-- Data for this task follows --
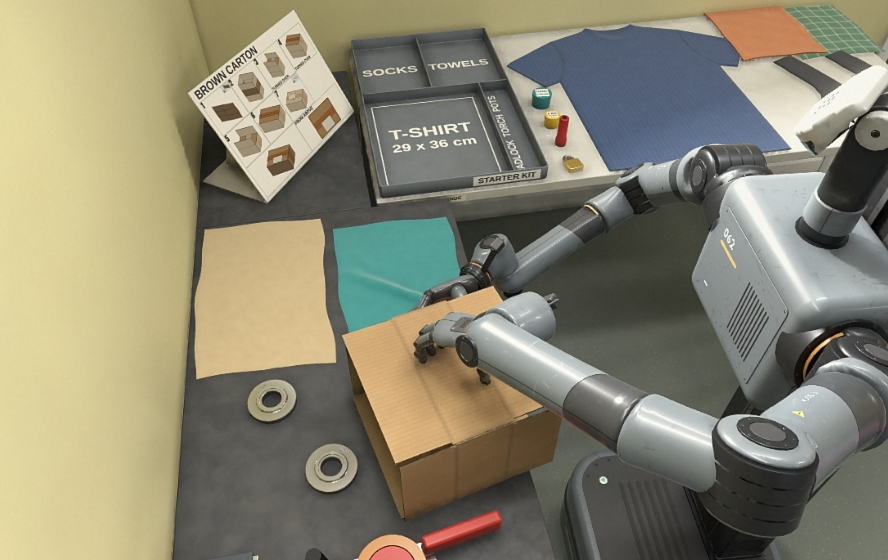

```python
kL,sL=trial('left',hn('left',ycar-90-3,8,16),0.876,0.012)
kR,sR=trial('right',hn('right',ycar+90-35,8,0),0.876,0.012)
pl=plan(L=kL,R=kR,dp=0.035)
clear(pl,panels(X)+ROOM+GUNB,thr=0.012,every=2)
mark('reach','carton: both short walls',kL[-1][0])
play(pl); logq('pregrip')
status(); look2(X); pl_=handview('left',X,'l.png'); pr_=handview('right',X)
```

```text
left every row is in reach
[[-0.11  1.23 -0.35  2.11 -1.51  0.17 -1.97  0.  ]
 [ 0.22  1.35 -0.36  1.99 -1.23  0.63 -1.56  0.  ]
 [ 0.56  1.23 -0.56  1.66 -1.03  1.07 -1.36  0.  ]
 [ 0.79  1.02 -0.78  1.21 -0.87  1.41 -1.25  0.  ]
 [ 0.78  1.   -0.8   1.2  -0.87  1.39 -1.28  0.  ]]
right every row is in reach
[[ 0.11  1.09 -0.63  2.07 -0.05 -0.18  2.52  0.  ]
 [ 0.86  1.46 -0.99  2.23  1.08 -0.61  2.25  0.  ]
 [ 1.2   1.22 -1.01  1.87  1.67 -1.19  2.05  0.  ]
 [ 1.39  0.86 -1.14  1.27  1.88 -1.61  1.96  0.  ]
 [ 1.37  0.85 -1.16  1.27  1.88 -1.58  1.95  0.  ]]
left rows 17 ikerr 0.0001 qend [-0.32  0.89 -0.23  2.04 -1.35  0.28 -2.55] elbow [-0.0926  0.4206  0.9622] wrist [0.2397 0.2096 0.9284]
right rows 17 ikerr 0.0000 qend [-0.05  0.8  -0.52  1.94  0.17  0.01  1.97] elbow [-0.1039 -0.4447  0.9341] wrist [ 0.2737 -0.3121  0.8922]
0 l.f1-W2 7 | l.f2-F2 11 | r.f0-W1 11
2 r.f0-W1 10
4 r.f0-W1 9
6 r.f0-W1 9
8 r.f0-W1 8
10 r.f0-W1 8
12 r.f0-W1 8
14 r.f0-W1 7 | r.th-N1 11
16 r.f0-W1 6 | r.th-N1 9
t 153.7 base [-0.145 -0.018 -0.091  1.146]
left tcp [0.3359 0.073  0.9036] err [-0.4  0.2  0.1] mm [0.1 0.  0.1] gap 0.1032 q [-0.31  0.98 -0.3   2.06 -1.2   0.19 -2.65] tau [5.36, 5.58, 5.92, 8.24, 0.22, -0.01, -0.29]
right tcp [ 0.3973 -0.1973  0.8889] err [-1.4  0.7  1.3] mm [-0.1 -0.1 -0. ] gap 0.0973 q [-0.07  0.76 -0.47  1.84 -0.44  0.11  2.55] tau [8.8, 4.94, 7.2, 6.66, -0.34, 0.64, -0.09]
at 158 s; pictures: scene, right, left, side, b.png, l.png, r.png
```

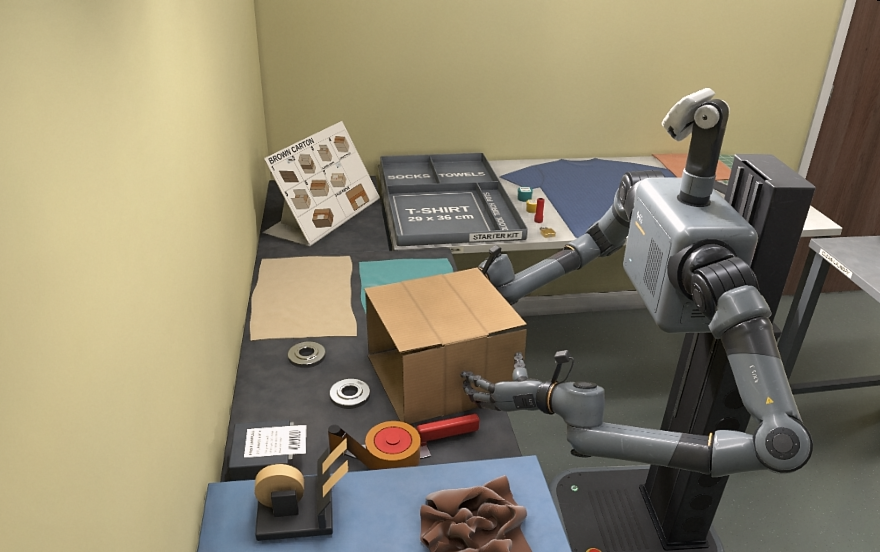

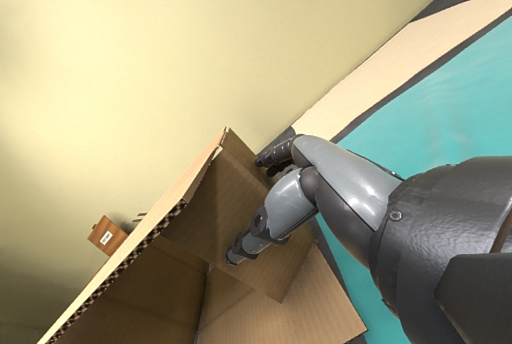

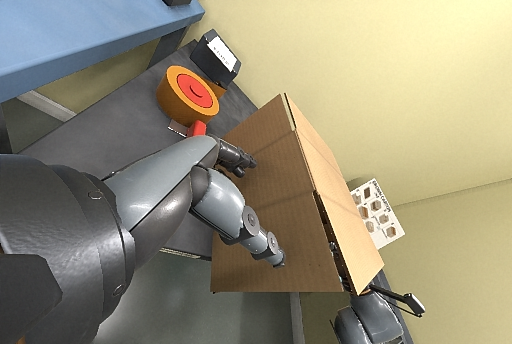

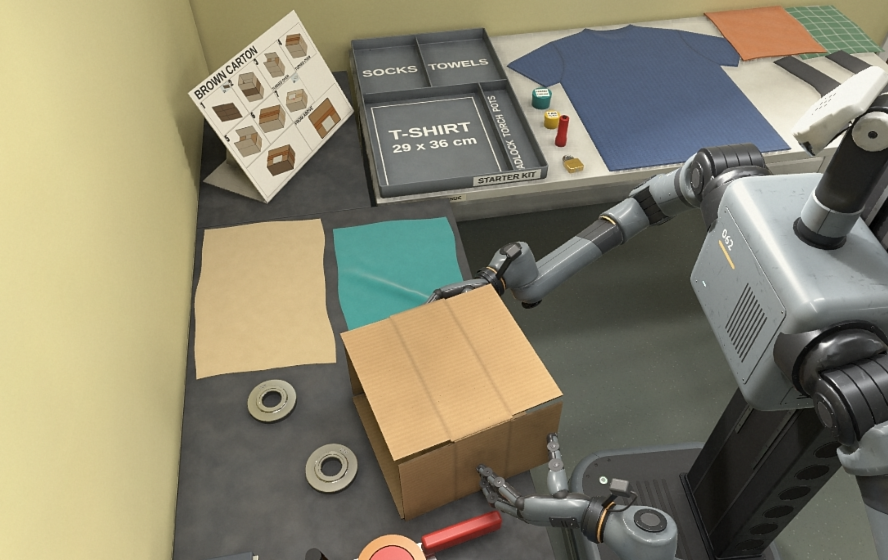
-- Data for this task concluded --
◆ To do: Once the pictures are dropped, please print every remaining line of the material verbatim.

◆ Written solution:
```python
kL,sL=trial('left',hn('left',ycar-90-3,8,16),0.876,0.012)
kR,sR=trial('right',hn('right',ycar+90-35,8,0),0.876,0.012)
pl=plan(L=kL,R=kR,dp=0.035)
clear(pl,panels(X)+ROOM+GUNB,thr=0.012,every=2)
mark('reach','carton: both short walls',kL[-1][0])
play(pl); logq('pregrip')
status(); look2(X); pl_=handview('left',X,'l.png'); pr_=handview('right',X)
```

```text
left every row is in reach
[[-0.11  1.23 -0.35  2.11 -1.51  0.17 -1.97  0.  ]
 [ 0.22  1.35 -0.36  1.99 -1.23  0.63 -1.56  0.  ]
 [ 0.56  1.23 -0.56  1.66 -1.03  1.07 -1.36  0.  ]
 [ 0.79  1.02 -0.78  1.21 -0.87  1.41 -1.25  0.  ]
 [ 0.78  1.   -0.8   1.2  -0.87  1.39 -1.28  0.  ]]
right every row is in reach
[[ 0.11  1.09 -0.63  2.07 -0.05 -0.18  2.52  0.  ]
 [ 0.86  1.46 -0.99  2.23  1.08 -0.61  2.25  0.  ]
 [ 1.2   1.22 -1.01  1.87  1.67 -1.19  2.05  0.  ]
 [ 1.39  0.86 -1.14  1.27  1.88 -1.61  1.96  0.  ]
 [ 1.37  0.85 -1.16  1.27  1.88 -1.58  1.95  0.  ]]
left rows 17 ikerr 0.0001 qend [-0.32  0.89 -0.23  2.04 -1.35  0.28 -2.55] elbow [-0.0926  0.4206  0.9622] wrist [0.2397 0.2096 0.9284]
right rows 17 ikerr 0.0000 qend [-0.05  0.8  -0.52  1.94  0.17  0.01  1.97] elbow [-0.1039 -0.4447  0.9341] wrist [ 0.2737 -0.3121  0.8922]
0 l.f1-W2 7 | l.f2-F2 11 | r.f0-W1 11
2 r.f0-W1 10
4 r.f0-W1 9
6 r.f0-W1 9
8 r.f0-W1 8
10 r.f0-W1 8
12 r.f0-W1 8
14 r.f0-W1 7 | r.th-N1 11
16 r.f0-W1 6 | r.th-N1 9
t 153.7 base [-0.145 -0.018 -0.091  1.146]
left tcp [0.3359 0.073  0.9036] err [-0.4  0.2  0.1] mm [0.1 0.  0.1] gap 0.1032 q [-0.31  0.98 -0.3   2.06 -1.2   0.19 -2.65] tau [5.36, 5.58, 5.92, 8.24, 0.22, -0.01, -0.29]
right tcp [ 0.3973 -0.1973  0.8889] err [-1.4  0.7  1.3] mm [-0.1 -0.1 -0. ] gap 0.0973 q [-0.07  0.76 -0.47  1.84 -0.44  0.11  2.55] tau [8.8, 4.94, 7.2, 6.66, -0.34, 0.64, -0.09]
at 158 s; pictures: scene, right, left, side, b.png, l.png, r.png
```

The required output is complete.